Help with a proof in my discrete math summer class

[CapnCornbread]

Homework Statement

Let A be the set of all integers x such that x is = k2 for some integer k
Let B be the set of all integers x such that the square root of x, SQRT(x), is an integer
Give a formal proof that A = B. Remember you must prove two things: (1) if x is in A, then x is in B, AND (2) if x is in B, then x is in A

Homework Equations

3. Why I am so useless
I am taking an online discrete math class as a prerequisite for my major. The prof is a nice enough person, but the extent of help that he provides on questions that I have asked is "read the book". Which I have...and it didn't help me in this case. If someone could point me in the right direction of how to get this proof underway, I would appreciate it.

 

[LCKurtz]

Homework Statement

Let A be the set of all integers x such that x is = k2 for some integer k
Let B be the set of all integers x such that the square root of x, SQRT(x), is an integer
Give a formal proof that A = B. Remember you must prove two things: (1) if x is in A, then x is in B, AND (2) if x is in B, then x is in A

Since this is your first post, here's a couple of useful hints.

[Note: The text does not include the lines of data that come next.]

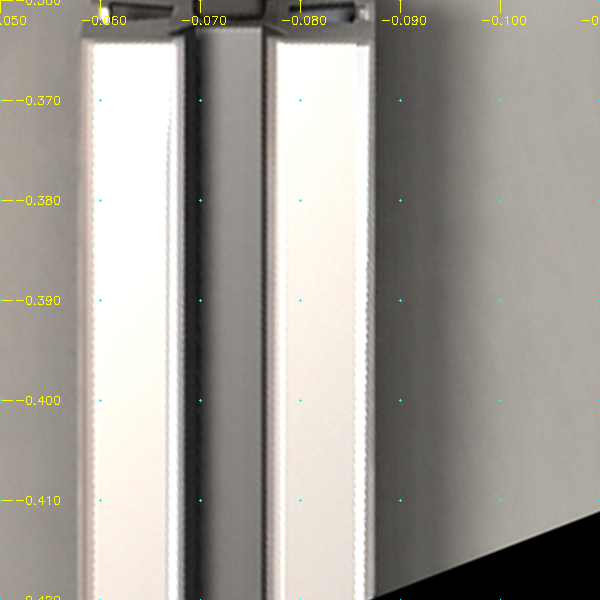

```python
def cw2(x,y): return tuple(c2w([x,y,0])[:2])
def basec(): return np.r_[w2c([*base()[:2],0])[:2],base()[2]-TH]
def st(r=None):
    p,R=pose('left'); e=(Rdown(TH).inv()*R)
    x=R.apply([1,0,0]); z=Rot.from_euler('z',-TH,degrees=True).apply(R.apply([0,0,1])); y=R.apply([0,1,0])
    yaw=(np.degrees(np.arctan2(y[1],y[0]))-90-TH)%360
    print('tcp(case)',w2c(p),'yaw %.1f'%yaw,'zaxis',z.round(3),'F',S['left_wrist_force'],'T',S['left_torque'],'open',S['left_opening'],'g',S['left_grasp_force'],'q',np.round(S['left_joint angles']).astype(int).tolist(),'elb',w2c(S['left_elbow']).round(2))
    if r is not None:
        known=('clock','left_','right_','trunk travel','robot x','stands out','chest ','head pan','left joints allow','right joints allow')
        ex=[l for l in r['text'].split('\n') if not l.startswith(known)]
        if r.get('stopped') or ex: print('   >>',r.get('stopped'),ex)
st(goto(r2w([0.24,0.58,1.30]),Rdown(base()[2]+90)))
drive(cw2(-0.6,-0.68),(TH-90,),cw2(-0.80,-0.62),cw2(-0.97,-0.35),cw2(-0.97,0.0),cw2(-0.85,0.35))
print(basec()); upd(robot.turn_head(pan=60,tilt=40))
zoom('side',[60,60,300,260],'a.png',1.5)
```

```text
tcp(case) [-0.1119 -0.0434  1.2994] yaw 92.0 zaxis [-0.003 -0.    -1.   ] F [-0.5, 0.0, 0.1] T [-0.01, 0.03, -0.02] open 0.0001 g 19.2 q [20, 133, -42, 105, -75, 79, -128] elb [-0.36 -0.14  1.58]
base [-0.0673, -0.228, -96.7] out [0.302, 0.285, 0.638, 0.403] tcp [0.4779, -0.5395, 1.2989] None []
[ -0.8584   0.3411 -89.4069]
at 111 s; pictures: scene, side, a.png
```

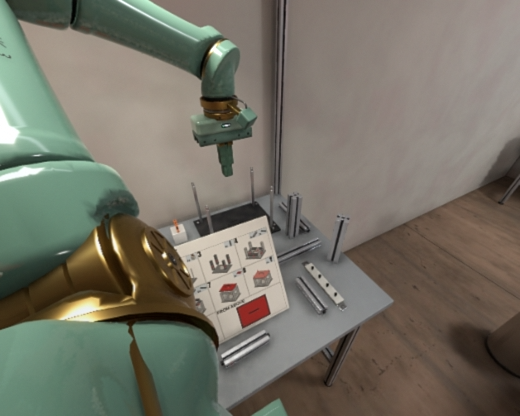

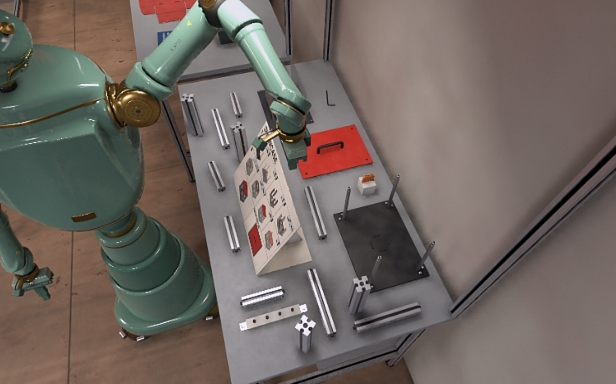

You don't mean what you wrote for A. What you have written would mean A was the even integers. You should write it as k^2 or, better, use the X² key above your edit window. So A = {x: x is an k² for some integer k} which we might more informally call the perfect squares. And B is, informally, the integers that are square roots of other integers.

First you might argue that both sets only contain positive integers. Now suppose x is in A. Can you make an argument that it is in B? Then you have to do the other way.

 

[tiny-tim]

Welcome to PF!

Hi CapnCornbread! Welcome to PF!

Show us your attempt at (1) first. ​

 

[CapnCornbread]

OK, I was thinking I could do something like this:
To prove this example of set equality, we need to undertake two steps: first, show that if x is in A then X is in B, and second, show that if x is in B then X is in A.
First, Assume x ∈A. Then by definition of A, x = k2 for some integer k. Thus by algebra, x = k2 = SQRT(k) * SQRT(k). Therefore x ∈B.
Next, Assume x ∈B. Then by definition of B, SQRT(x) for some integer k. Thus by algebra, x = SQRT(k) = k2. Therefore x ∈A.
We have shown that both A⊆B and B⊆A, therefore A = B.

 

[LCKurtz]

OK, I was thinking I could do something like this:
To prove this example of set equality, we need to undertake two steps: first, show that if x is in A then X is in B, and second, show that if x is in B then X is in A.
First, Assume x ∈A. Then by definition of A, x = k2 for some integer k. Thus by algebra, x = k2 = SQRT(k) * SQRT(k). Therefore x ∈B.

You really need to use the X² icon. You are close, but your equality
k²=SQRT(k) * SQRT(k) isn't true because the left and right sides aren't equal. Think about it a little more.

Next, Assume x ∈B. Then by definition of B, SQRT(x) for some integer k. Thus by algebra, x = SQRT(k) = k2. Therefore x ∈A.
We have shown that both A⊆B and B⊆A, therefore A = B.

Again, sqrt(k) ≠ k². Do you need that?

 

[CapnCornbread]

With revisions:
Assume x ∈A. Then by definition of A, x = k2 for some integer k. Thus by algebra,
x = k2 = k * k. Therefore x ∈B.
Assume x ∈B. Then by definition of B, SQRT(x) for some integer k. Thus by algebra, x = SQRT(k) * SQRT(k) = k. Therefore x ∈A.
We have shown that both A⊆B and B⊆A, therefore A = B.